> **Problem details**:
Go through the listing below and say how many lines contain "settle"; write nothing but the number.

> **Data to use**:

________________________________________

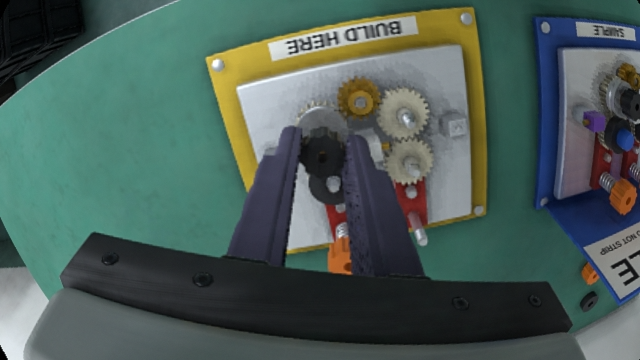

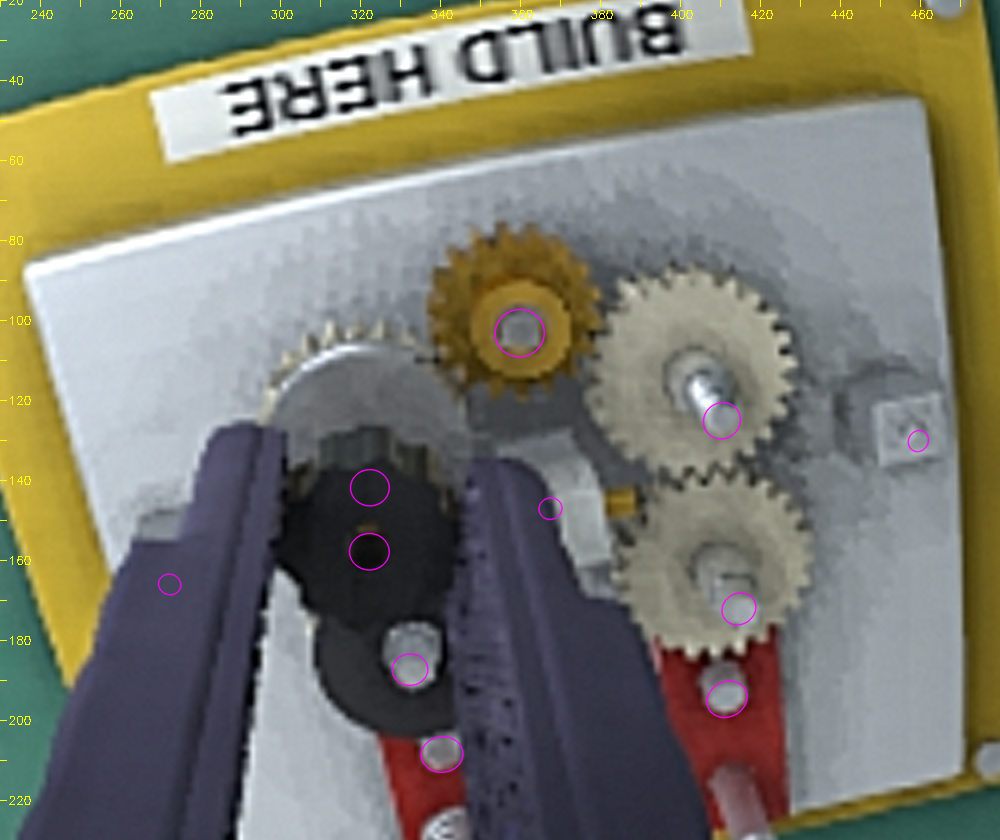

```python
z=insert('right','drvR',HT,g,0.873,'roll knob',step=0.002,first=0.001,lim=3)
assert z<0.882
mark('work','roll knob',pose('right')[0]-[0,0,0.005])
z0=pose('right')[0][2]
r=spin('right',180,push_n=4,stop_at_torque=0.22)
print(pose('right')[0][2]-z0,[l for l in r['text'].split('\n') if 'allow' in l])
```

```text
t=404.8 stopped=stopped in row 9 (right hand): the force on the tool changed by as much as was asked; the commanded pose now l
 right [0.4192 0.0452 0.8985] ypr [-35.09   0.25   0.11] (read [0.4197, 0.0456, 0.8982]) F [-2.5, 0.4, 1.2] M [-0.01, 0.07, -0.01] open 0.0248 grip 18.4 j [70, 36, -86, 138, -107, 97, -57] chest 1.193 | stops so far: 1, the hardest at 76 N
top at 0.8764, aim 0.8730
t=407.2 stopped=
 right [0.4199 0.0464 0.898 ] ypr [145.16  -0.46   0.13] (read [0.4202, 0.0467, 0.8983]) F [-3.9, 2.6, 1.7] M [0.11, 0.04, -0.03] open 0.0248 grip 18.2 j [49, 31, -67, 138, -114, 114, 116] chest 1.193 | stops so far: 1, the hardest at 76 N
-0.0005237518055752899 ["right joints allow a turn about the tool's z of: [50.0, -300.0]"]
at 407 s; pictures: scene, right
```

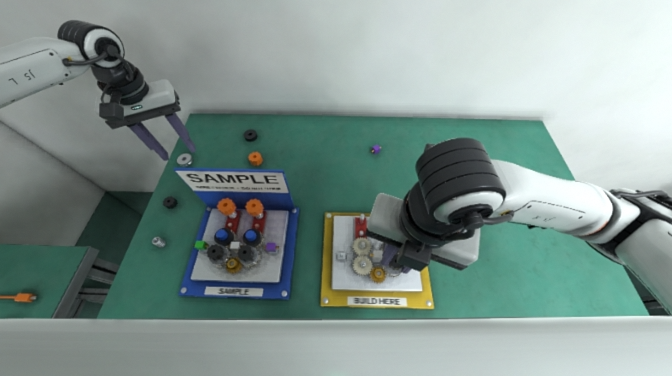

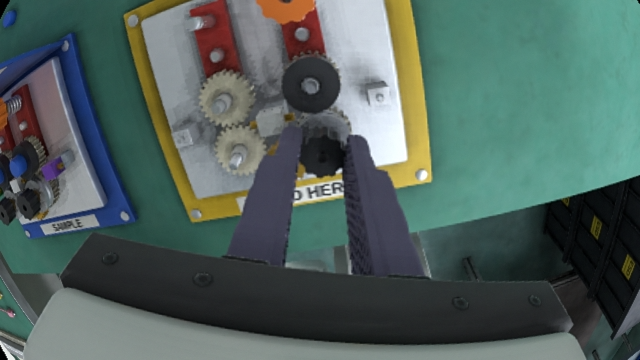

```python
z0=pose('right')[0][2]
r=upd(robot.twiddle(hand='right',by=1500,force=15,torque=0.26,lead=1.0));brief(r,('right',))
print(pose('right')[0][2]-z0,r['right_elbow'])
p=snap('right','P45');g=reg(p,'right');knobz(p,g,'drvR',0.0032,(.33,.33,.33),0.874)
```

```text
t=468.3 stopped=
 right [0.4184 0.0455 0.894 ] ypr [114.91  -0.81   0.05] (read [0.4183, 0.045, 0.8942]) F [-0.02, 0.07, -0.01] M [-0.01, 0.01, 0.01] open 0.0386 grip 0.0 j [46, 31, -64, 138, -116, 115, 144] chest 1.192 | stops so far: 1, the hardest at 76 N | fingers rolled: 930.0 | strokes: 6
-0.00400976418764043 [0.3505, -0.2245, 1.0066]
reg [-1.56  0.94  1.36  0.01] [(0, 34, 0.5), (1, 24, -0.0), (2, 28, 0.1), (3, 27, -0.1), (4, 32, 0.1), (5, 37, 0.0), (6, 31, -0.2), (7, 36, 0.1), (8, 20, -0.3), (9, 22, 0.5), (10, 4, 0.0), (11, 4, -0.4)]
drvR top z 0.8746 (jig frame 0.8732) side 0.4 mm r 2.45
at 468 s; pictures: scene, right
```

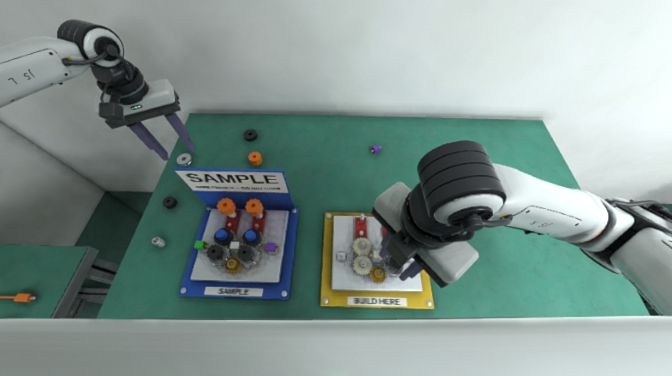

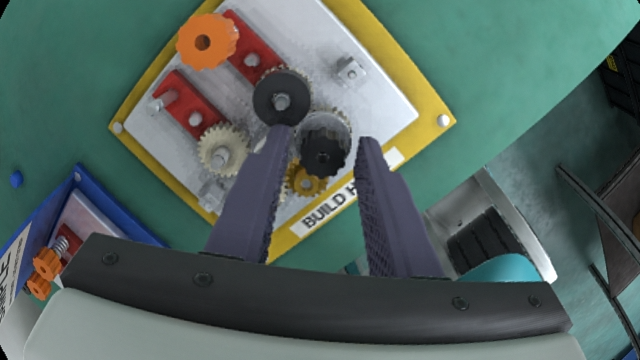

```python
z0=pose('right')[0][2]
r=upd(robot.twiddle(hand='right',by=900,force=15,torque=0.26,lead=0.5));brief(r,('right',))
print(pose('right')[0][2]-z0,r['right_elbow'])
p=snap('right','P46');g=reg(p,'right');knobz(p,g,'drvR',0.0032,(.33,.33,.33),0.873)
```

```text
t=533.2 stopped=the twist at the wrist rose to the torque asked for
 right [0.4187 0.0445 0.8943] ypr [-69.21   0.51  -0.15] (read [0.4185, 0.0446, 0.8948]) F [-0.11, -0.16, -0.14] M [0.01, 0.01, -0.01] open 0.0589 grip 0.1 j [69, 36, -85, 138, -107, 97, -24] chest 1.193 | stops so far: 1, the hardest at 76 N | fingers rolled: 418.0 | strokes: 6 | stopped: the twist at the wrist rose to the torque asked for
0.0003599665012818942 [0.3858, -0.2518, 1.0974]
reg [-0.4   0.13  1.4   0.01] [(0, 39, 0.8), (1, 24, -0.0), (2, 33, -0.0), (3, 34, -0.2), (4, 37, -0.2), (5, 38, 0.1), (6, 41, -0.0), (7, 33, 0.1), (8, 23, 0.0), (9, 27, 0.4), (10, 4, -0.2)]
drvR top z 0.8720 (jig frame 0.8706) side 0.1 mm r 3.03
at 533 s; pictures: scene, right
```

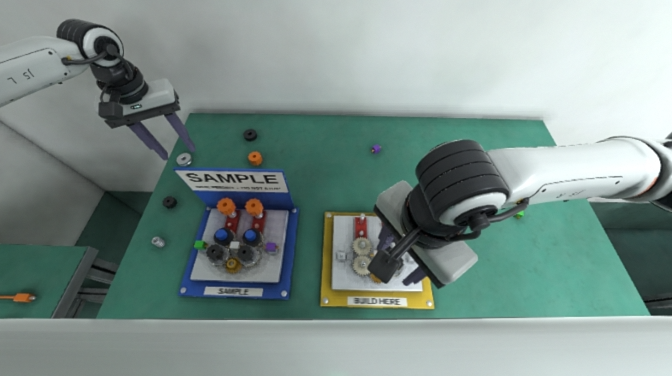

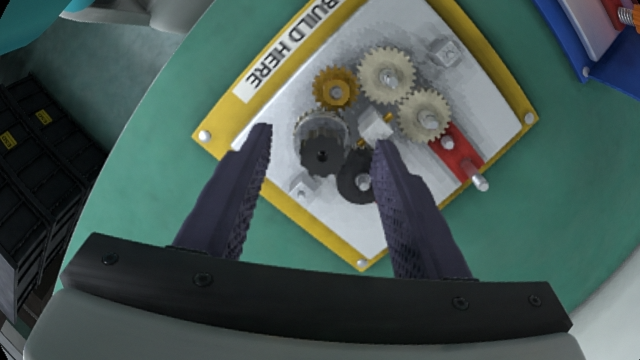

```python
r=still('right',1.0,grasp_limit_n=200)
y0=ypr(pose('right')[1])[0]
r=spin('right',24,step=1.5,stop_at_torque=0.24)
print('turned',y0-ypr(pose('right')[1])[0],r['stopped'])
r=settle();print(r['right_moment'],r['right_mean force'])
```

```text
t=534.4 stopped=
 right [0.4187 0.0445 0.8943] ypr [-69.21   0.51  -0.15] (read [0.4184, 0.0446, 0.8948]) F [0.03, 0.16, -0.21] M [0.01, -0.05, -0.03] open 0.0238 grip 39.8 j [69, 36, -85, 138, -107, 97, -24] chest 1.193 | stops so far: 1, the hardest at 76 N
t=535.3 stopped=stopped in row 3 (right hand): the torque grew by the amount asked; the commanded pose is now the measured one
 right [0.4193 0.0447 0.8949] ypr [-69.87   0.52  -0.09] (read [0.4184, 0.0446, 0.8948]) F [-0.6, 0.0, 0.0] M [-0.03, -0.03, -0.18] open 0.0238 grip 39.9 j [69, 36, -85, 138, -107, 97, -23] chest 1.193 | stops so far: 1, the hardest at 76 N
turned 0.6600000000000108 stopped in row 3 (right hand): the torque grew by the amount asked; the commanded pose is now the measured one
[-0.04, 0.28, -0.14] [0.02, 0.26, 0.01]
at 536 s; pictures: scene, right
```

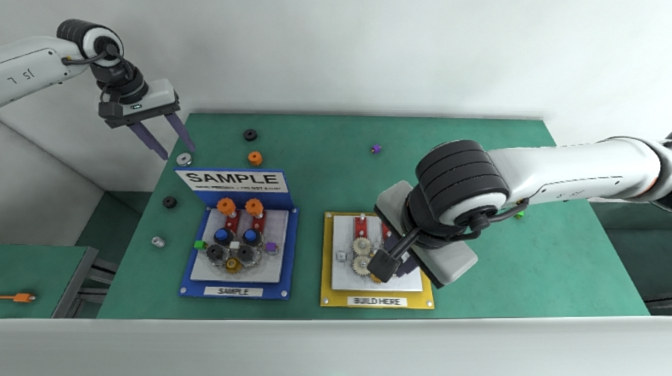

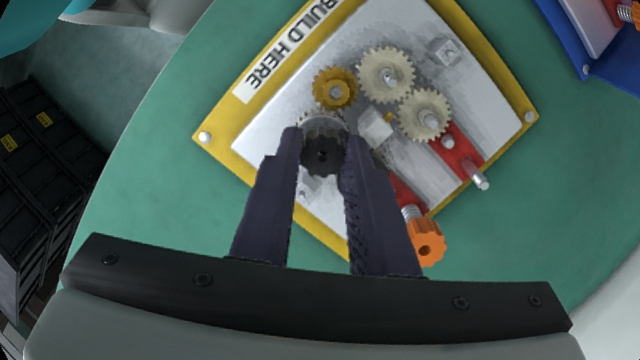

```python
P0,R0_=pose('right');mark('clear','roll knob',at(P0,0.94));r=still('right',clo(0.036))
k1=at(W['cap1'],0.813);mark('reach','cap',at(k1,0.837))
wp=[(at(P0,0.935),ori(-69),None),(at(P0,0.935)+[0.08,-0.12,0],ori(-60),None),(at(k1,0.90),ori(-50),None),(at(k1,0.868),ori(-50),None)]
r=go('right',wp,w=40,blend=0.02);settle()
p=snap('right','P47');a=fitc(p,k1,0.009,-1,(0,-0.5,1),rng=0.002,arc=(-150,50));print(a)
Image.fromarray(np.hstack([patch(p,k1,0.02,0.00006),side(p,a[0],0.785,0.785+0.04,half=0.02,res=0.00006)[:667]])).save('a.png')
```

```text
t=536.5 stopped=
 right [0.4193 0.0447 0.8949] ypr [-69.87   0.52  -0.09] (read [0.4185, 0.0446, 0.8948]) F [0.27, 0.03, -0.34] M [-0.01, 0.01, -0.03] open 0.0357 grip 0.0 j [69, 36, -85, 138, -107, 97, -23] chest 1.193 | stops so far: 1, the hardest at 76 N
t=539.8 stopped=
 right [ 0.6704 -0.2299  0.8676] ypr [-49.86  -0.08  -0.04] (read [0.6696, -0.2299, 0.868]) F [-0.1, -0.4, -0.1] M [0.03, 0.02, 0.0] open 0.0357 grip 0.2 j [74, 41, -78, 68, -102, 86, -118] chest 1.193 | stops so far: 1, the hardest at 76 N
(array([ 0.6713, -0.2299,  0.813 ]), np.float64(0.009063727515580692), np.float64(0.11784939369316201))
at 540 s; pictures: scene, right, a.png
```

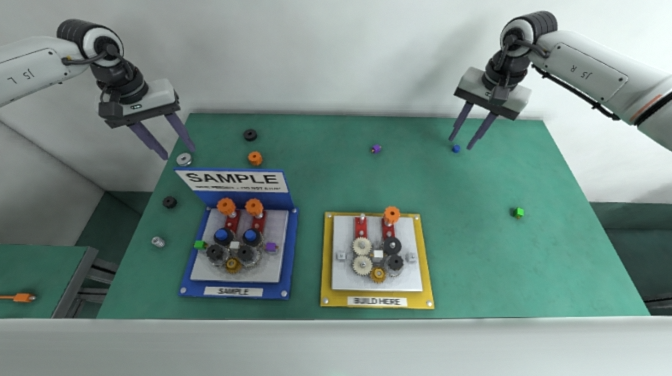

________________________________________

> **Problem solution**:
2